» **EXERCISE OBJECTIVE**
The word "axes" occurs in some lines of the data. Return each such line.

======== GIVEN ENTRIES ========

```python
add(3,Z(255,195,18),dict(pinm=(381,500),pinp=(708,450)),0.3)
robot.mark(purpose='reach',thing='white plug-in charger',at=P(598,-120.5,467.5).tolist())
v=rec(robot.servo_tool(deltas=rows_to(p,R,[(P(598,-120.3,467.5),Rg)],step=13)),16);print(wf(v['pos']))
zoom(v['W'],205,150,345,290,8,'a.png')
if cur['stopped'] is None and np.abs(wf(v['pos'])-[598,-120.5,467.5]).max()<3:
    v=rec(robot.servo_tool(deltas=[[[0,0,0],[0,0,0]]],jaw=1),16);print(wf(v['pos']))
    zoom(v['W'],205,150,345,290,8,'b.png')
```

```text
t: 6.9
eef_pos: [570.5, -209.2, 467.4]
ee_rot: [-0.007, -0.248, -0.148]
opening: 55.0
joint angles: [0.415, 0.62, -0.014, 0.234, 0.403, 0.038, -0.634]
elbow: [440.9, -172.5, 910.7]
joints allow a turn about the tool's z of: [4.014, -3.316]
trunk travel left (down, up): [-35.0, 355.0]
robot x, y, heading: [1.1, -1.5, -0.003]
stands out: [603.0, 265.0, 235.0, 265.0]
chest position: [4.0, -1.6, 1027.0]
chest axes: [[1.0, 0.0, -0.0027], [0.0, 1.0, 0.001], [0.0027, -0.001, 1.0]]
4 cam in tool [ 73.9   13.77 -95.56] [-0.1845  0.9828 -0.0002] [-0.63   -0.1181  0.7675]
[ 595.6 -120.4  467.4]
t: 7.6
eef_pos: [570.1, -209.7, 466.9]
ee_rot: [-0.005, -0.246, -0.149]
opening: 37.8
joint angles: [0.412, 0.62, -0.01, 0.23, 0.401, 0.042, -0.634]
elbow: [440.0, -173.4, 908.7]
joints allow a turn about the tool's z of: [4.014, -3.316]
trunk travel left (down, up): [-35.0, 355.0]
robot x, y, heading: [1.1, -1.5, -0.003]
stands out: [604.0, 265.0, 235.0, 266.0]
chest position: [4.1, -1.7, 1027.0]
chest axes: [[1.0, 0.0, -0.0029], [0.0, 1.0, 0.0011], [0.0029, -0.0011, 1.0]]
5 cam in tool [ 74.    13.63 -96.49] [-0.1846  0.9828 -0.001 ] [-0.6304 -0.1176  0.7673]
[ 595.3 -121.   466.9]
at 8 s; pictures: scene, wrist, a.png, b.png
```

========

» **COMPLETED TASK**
chest axes: [[1.0, 0.0, -0.0027], [0.0, 1.0, 0.001], [0.0027, -0.001, 1.0]]
chest axes: [[1.0, 0.0, -0.0029], [0.0, 1.0, 0.0011], [0.0029, -0.0011, 1.0]]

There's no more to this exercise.